Весть, что я намерена поехать в Эльверд, не удивила Грона.

— Подозревал, — улыбнулся он и осторожно потрепал меня по макушке. — Я бы тоже поехал. Но не доверял бы никому.

— Не буду, — улыбнулась и я.

— Садись, довезу до «дворика», что посоветовал «господин важный гном», — он протянул огромную, мозолистую ладонь, помог подняться в повозку, и мы поехали искать постоялый двор, настоятельно рекомендуемый господином Селти.

Наверно, я показалась главе местного «Гномьего банка» глупенькой провинциалкой, раз он снизошел до того, что озаботился моим ночлегом.

— Пустель — мирный городишко, но лишь для того, кто умеет беречь свой покой, — пробубнил он, выводя на листе белейшем неповторимо-мудреную роспись, и вручил его мне. — Отдашь хозяйке постоялого двора!

Не знаю, какие отношения связывают его и мадам Ульну, но при виде заведения Грон выдохнул с облегчением. Мне даже на миг показалось, что если бы постоялый двор вызвал у него подозрения, он бы увез меня обратно в Тригу и затем лично довез бы до Гронвиля.

— Спасибо! — поблагодарила я, попрощалась. — Если бы не вы, страшно подумать, что бы со мной могло случиться. Я не забуду!

— Да ладно уж! — рассмеялся Грон, от смущения начав приглаживать волосы. Несмотря на грозный вид, он был добрым и скромным человеком.

— Если выучусь, обязательно выкую для вас что-нибудь! — пообещала.

— Буду ждать, — он осторожно спустил меня на мостовую, ровнехонько перед воротами постоялого двора, махнул рукой на прощание и крикнул: — Мальде и детям скажу, что поехала в Гронвиль! — и груженная доверху повозка медленно тронулась.

Наблюдать, как Грон-великан уезжает, было немного грустно.

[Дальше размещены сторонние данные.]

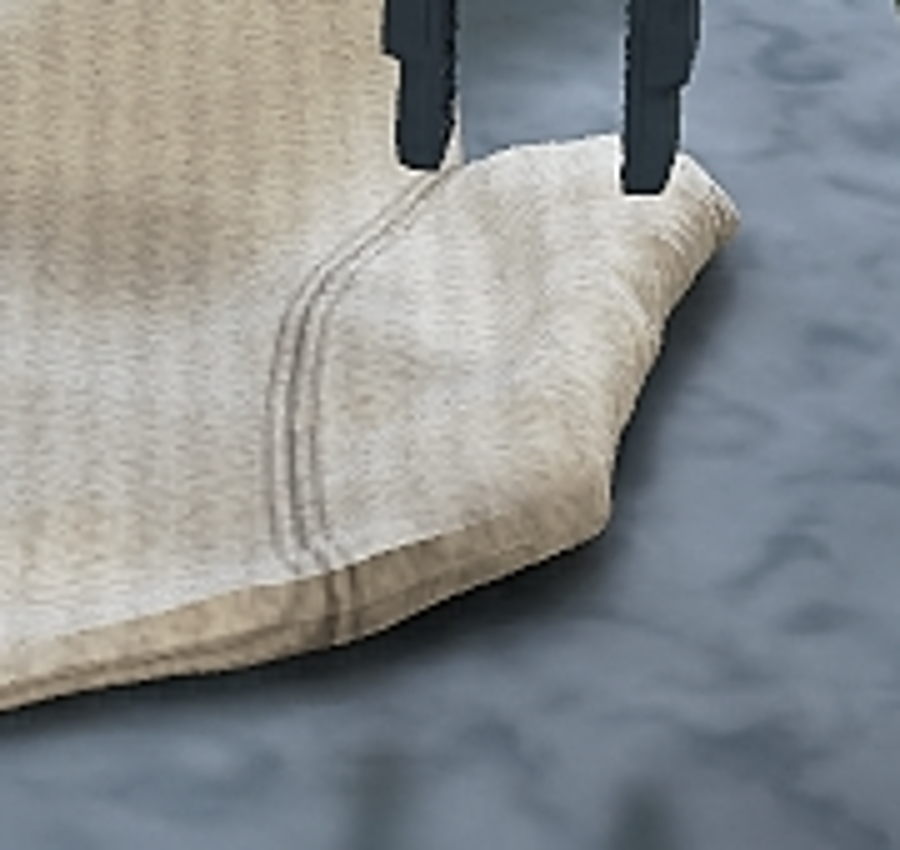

Вернусь домой, попрошу отца выковать для него самый лучший топор из настоящего горного блескала, который не тупится, не ржавеет и сверкает на солнце, подобно зеркалу.

Когда он скрылся из виду, я вздохнула и, миновав раскрытые ворота, направилась к добротному, двухэтажному деревянному зданию.

Вход с тремя ступеньками украшали две бочки с цветами, козырек с яркой черепицей и искусная кованная вывеска: «Постоялый двор Ульны». Ветер раскачивал ее, и она жалобно поскрипывала, обращая на себя внимание.

Я достала из сумы письмо, сжала в руке и толкнула дверь.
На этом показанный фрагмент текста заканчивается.